Mentiras e mistificações na Estatística
Claudio
de Moura Castro
Revista Encontro
Já foi dito que a Estatística é a arte de
mentir com números. Na prática, há mais desconhecimento do que mistificação
proposital. Mas gostemos dela ou não, a estatística é a única maneira segura e
poderosa de lidar com fenômenos descritos por grupos de números. Por exemplo,
as centenas de milhões de números gerados no ENEM são uma fonte preciosa de informações, desde que soubermos
ler o que dizem. Se não, o besteirol domina.
1. “Sou
contra o ranqueamento das escolas”.
Em ciências sociais, não há quilos ou metros, apenas comparações. Os números
não têm qualquer significado em si. No
limite, a estatística não diz que uma escola é boa, apenas que é melhor que outra com menor pontuação. Portanto, ser
contra o “ranqueamento” é ser contra o uso das estatísticas de avaliação, pois
estas só adquirem sentido quando comparadas. Naturalmente, podemos discordar
quanto ao grau de transparência adotado: publicado no jornal ou somente a
escola sabe a sua nota? Mas sem comparar, não sai nada de interessante.
2. “52,98%
dos alunos ficam abaixo da média”. Esta manchete, em um dos melhores
jornais do país, prefacia um tom acusatório. Mas é uma tolice sem tamanho. A
média é um número cuja fórmula de cálculo permite encontrar o meio da
distribuição. Portanto, próximo da metade das escolas obrigatoriamente estará
abaixo da média. E isso será sempre verdade, qualquer que seja a distribuição. Se tomarmos a média das dez melhores escolas
do ENEM, cinco estarão abaixo dela.
3. “Que
horror, os alunos só acertaram metade das questões”. Quando uma prova é
construída, manda a técnica, é preciso adicionar perguntas difíceis, para
separar os sabidos dos muito sabidos. A maioria não vai acertar, pois foram
pensadas apenas para os mais preparados. Em uma prova formulada refletindo
esses critérios, próximo da metade das perguntas serão acertadas. Tecnicamente,
é uma prova bem feita, sob medida para a sua clientela. Mas sendo construída
assim, a proporção de acertos nada diz
sobre a suficiência ou insuficiência do aprendizado dos alunos. Resulta de uma
tecnicalidade requerida para dar precisão aos resultados, na cauda da
distribuição. As autoridades ou o consenso podem convergir para essa ou aquela proporção
de acertos, como caracterizando um mínimo aceitável de desempenho. Mas esse é
apenas um julgamento postiço e subjetivo, não é intrínseco à prova (como é o
caso do exame da OAB que define um limiar de acertos para a aprovação).
4. “O
São Bento tem 761 pontos, portanto é melhor do que o Santo Antônio, com apenas 740”. Tecnicamente, é verdade. Mas essa diferença entre
o primeiro colocado e o quinto é tão pequena que torna-se perfeitamente irrelevante. Se fossem
100 perguntas, seriam duas a mais respondidas certo. A margem de erro em um
teste desse tipo é muito maior. No último ENEM, com a redação valendo metade da
pontuação total, aumenta a faixa de ruído, pois as correções dos textos são
subjetivas e mais imprecisas. Diferenças pequenas são convenientes para o
marketing de colégios que ultrapassaram seus concorrentes, nada mais. Em
contraste, grandes vantagens na pontuação refletem um nível de aprendizado
superior, com certeza absoluta.
5. “O
ENEM prova, o colégio A é pior do que o B”.

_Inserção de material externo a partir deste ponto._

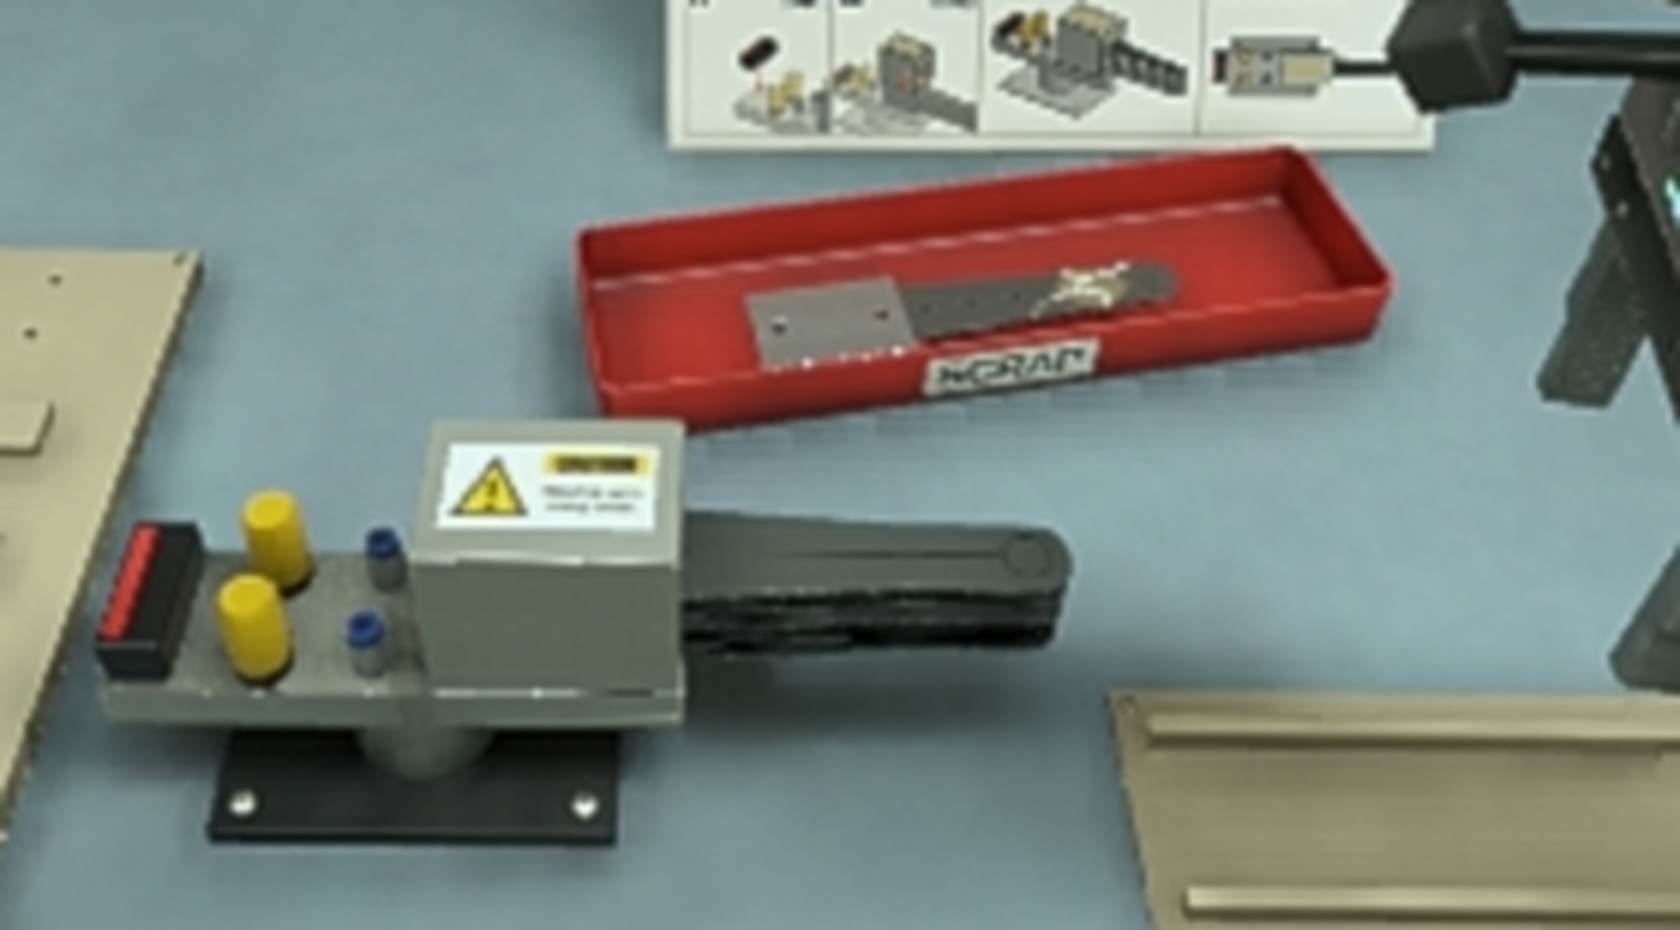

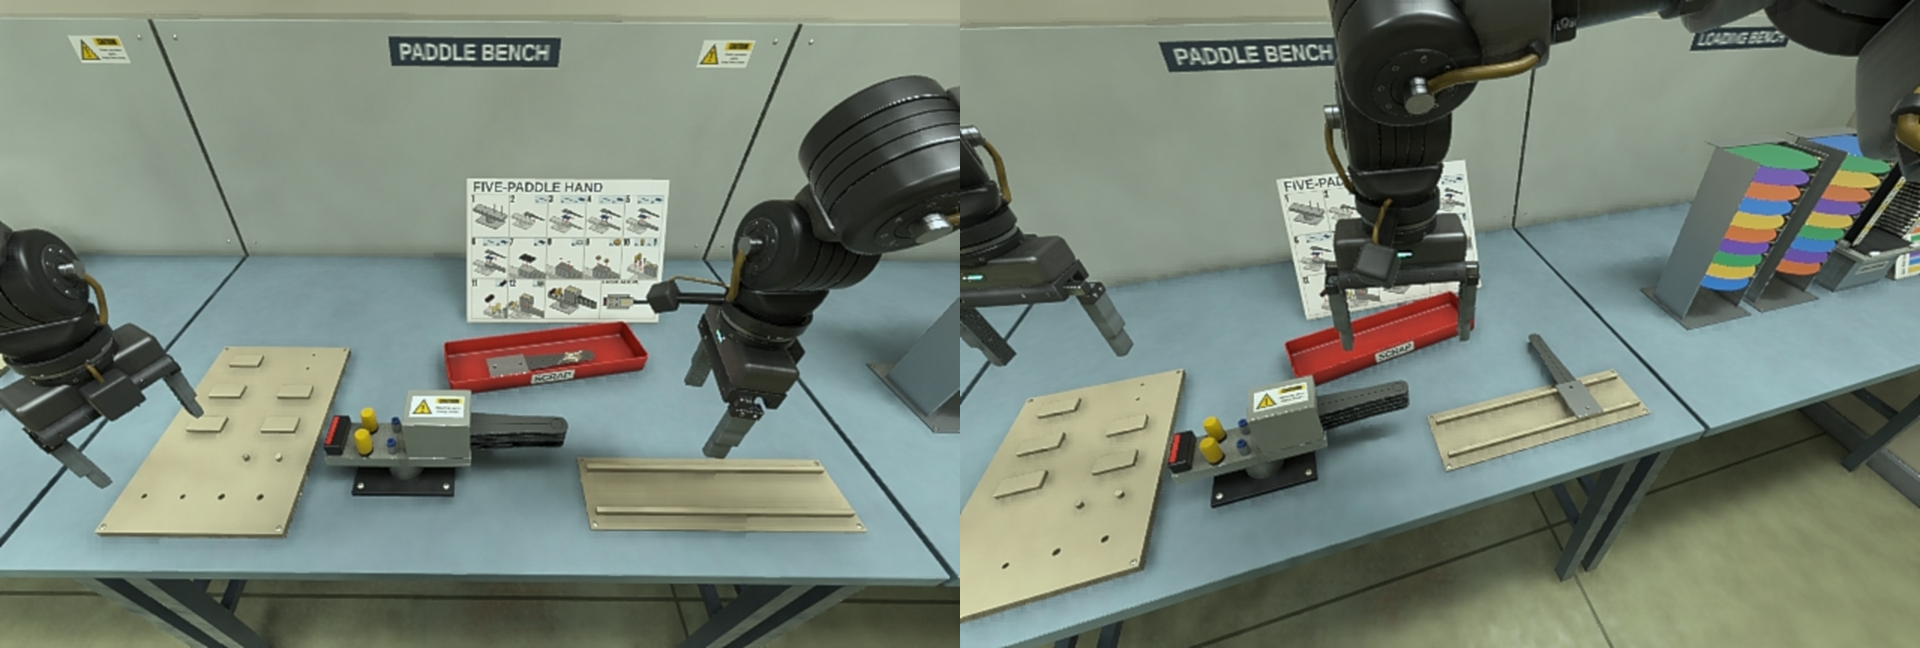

Suponha-se que A é um colégio excelente e que todos os alunos fazem o
ENEM. O colégio B é medíocre e somente os melhores 10% se animam a fazer a
prova. É bem provável que A teria mais pontos do que B se apenas forem
considerados os seus melhores 10%. Ou, se todos do colégio B tivessem que fazer
a prova. Isso porque, a presença dos alunos mais fracos puxa a média para
baixo. Ou seja, as comparações entre colégios apenas são válidas quando a
proporção que faz o teste é parecida.